The evidence furnished by language in support of the proposition [pg 103] suggested above, viz., that its roots or elements do not consist either of Nouns or Verbs, but of sounds which constitute the common basis of both, will be found, I conceive, to derive direct confirmation from an examination of the faculties employed in the formation of language, and the order of their development.

Man is endowed with two faculties of a very different nature, of which language seems to be the joint product, viz., with powers of imitation and powers of reflection. Now the elementary sounds, or roots of language, may be viewed as exclusively the work of the imitative propensity; the steady appropriation of these elements as recognized descriptions of actions and objects seems, on the other hand, to be the result of the progressive growth and of the reiterated subsequent exercise of the functions of Memory and Abstraction. Thus we find infants mimic sounds long before we can suppose their minds to be sufficiently developed permanently to associate such sounds with particular objects; afterwards, as their faculties are gradually unfolded, these imitations are appropriated as names. Accordingly we find that almost all children are in the habit of using a certain number of words thus formed, which are understood and employed by the guardians and companions of their infancy.[89] An instructive example of the natural activity of those mental qualities to which language first owed its existence—an activity which is repressed by no other cause than by the maturity of languages in use, which fully meet all the exigencies of the social state!

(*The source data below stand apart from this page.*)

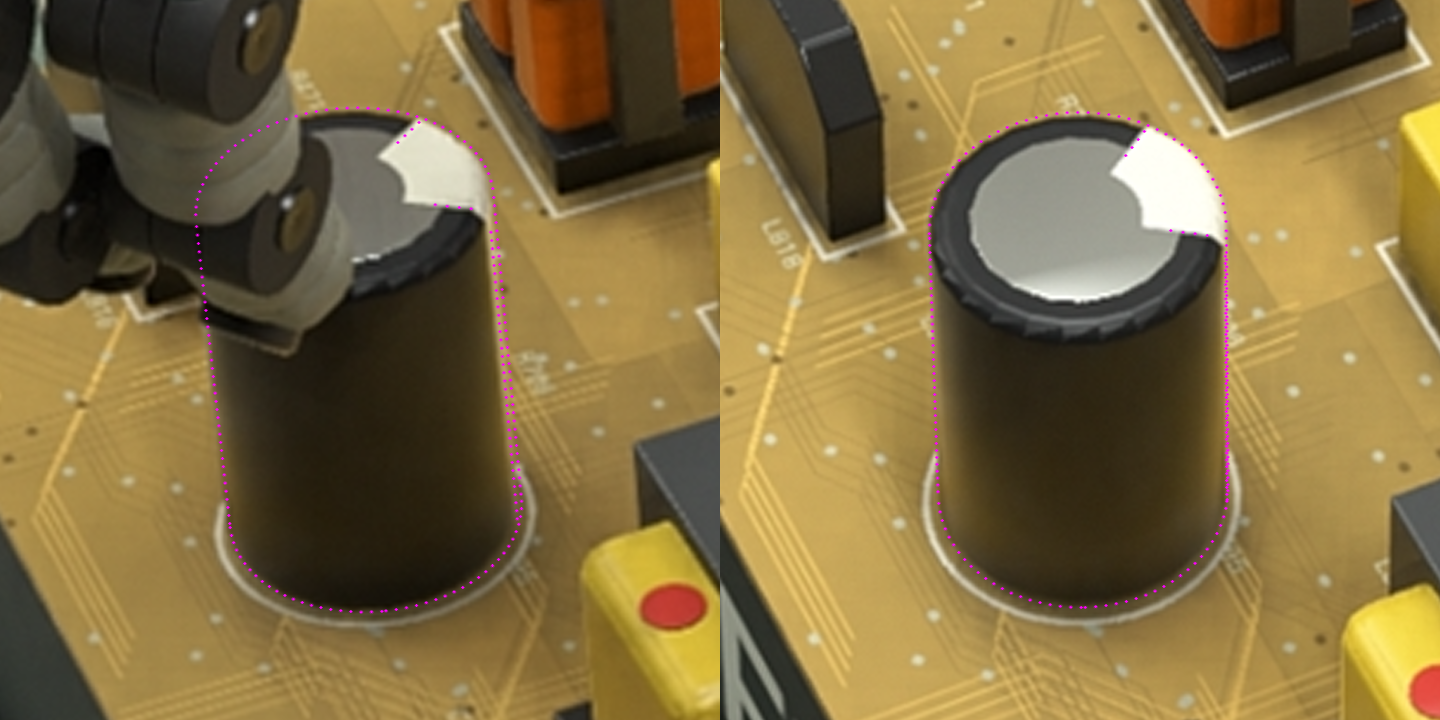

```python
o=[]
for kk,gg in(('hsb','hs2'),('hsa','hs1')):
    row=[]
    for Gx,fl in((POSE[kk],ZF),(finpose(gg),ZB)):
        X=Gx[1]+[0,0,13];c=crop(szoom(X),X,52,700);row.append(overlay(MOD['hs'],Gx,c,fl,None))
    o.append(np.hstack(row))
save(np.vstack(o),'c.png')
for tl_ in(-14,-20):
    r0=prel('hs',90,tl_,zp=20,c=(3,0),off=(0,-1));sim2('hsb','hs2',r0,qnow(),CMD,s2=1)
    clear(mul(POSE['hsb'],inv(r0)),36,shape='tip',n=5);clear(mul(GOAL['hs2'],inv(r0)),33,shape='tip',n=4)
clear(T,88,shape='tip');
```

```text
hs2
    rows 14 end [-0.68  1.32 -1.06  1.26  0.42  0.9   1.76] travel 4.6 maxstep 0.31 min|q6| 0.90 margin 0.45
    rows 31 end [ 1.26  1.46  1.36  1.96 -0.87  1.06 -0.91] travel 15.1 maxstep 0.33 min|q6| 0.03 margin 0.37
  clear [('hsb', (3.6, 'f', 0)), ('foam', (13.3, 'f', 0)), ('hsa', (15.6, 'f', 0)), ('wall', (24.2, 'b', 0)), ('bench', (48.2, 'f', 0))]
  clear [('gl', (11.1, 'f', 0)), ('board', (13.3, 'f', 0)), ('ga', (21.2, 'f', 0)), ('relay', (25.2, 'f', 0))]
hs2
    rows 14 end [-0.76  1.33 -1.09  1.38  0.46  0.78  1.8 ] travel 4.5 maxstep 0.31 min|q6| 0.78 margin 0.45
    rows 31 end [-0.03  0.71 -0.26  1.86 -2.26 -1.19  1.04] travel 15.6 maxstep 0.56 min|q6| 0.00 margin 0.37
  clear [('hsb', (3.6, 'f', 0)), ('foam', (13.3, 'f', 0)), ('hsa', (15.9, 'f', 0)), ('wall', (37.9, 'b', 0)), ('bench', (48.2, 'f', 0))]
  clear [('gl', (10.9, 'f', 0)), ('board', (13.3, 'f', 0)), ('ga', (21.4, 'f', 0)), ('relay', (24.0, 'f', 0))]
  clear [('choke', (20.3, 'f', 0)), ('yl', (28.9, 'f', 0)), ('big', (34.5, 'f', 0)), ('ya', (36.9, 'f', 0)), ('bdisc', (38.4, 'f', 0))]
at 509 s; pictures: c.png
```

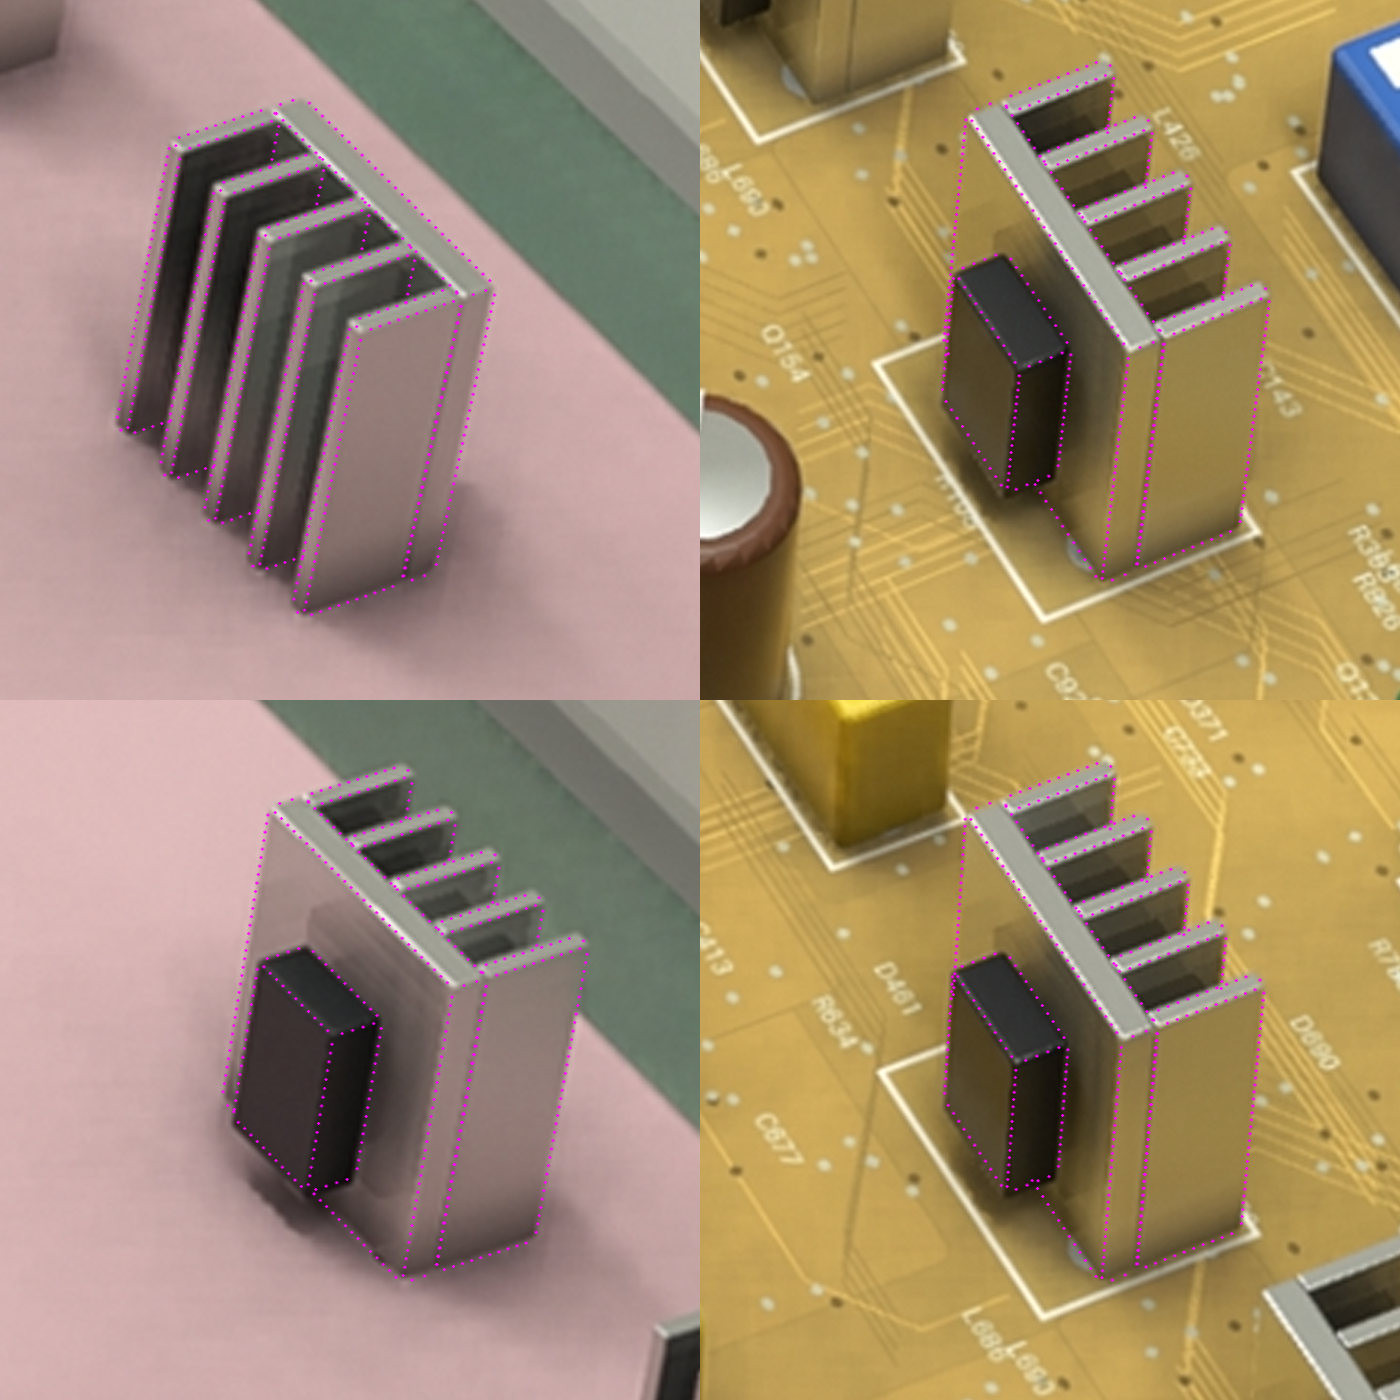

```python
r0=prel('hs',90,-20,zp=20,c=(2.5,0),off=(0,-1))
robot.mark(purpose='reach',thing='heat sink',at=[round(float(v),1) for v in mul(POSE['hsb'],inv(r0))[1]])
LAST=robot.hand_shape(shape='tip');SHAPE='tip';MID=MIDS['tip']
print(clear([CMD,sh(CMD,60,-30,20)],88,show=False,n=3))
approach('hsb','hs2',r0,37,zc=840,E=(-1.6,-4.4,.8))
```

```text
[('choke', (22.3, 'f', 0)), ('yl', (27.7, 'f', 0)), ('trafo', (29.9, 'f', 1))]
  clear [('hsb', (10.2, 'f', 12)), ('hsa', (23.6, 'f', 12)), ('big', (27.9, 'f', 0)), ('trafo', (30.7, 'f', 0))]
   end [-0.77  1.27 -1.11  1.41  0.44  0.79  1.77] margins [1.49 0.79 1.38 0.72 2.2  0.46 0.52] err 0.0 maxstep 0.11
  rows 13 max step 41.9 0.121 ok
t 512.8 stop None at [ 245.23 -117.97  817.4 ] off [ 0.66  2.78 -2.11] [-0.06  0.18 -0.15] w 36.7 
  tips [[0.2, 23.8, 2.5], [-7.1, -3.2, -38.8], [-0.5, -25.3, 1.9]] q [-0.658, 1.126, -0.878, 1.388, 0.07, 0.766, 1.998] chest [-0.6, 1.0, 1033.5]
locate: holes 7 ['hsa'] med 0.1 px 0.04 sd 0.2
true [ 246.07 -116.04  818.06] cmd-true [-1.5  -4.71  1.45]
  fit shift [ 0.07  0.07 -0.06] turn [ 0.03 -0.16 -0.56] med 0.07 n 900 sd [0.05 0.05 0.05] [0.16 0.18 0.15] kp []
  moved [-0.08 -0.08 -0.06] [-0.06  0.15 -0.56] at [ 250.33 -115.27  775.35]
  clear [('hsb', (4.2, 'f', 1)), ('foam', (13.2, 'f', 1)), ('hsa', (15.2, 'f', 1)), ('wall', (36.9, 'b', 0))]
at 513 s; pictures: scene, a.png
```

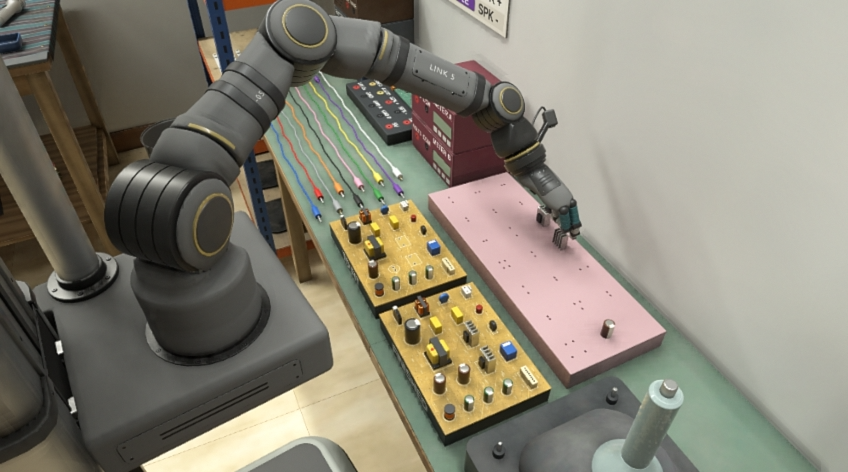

The vehement gesticulations of uncivilized tribes is another manifestation of the imitative propensity. Nor are the vestiges of its influence among civilized nations altogether confined [pg 104] to the period of childhood. They may be recognized in the marked, though generally unconscious, disposition we feel to select words imitative of the ideas we seek to convey, and in the pleasure we derive from works of imagination, in which the sound is rendered “an echo of the sense,” in conformity to the critical rule of classical antiquity. Of the sublime associations called forth by a happy appeal to the imitative faculty, we possess a fine example in the lines of the great living Poet, which, with a fastidiousness as marvellous as the genius by which they were conceived, he proposed to cancel, as being “Drum and Trumpet lines!”[90]